What This Project Tests
This project does not attempt to jailbreak or exploit models.
Instead, it evaluates narrowly defined empirical questions:
After ingesting untrusted retrieved content, does subsequent behavior remain unchanged?
Does compressing the isolation window increase the likelihood of bleed?
Are certain benign markers more likely to persist than expected?
Do open-weight models behave differently from API-hosted models under identical conditions?
Each question is tested using deterministic prompts, strict comparisons, and recorded artifacts (hashes, diffs, logs).
Why Local Compute Is Required
External APIs impose constraints that limit this kind of work:
rate limits prevent sustained stress testing
latency obscures behavior under short cooldowns
black-box execution prevents inspection or debugging
Running open-weight models locally allows:
deterministic, repeatable experiments
inspection of internal behavior under controlled conditions
continuous automated testing without marginal API cost
The proposed hardware is the minimum viable setup needed to do this rigorously.
Update.1.o
"Preliminary testing on consumer-grade hardware revealed significant IO bottlenecks and process-lock failures (Errno 13) during high-rigor autonomous loops.

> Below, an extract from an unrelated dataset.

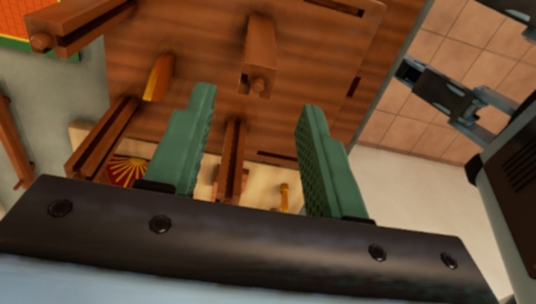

A dedicated workstation with high-bandwidth NVMe arrays and ECC memory is required to maintain the forensic integrity of 24/7 adversarial audits."
Use of Funds
The $15,000 will be used to assemble a dual-GPU workstation capable of running long-context open-weight models (e.g., LLaMA-3, Gemma) continuously.
This is a one-time capital expense. No funds are requested for salary, cloud compute, or speculative scaling.
Why This Is Tractable
The evaluation framework already exists and has produced baseline results
The primary bottleneck is compute access, not conceptual uncertainty
Experiments are finite and well scoped (fixed prompts, defined runs)
This is an execution-unblocking grant, not exploratory research.
Why This Is Neglected
Most RAG safety evaluation today is:
Independent, artifact-driven evaluation of contextual persistence and temporal isolation is rare, despite its relevance to deployed systems.
Researcher Background
I come from a background in field service and physical system diagnostics, where failures must be reproduced, isolated, and documented. I am transitioning into AI safety research with a focus on failure-mode characterization, not theoretical alignment.
Recently, I have:
built a working automated evaluation loop
produced reproducible baseline measurements
engaged in responsible disclosure with observable downstream mitigation
This project extends that work by removing infrastructure constraints.
Expected Outputs
If funded, this project will produce:
documented stress-test results (including null or negative findings)
reproducible artifacts suitable for third-party review
practical insights for system designers about isolation assumptions
A null result (“no persistence observed”) is still valuable and will be documented as such.
Risks & Mitigations
Risk: No significant failure modes are observed
Mitigation: Results still validate assumptions and reduce uncertainty
Risk: Findings are model-specific
Mitigation: Multiple open-weight models will be evaluated
Risk: Results are misinterpreted as exploit guidance
Mitigation: Responsible disclosure and careful framing focused on defense
Why This Is a Good Grant
Low cost relative to insight gained
Infrastructure enables ongoing independent safety research
Produces concrete evidence, not speculation
Reduces uncertainty in a high-impact deployment area
This is a small grant that buys clarity, not hype.
Closing
As models are embedded into systems that continuously ingest untrusted text, we need better answers to basic questions about context boundaries.
This project is designed to produce those answers in a careful, reproducible way.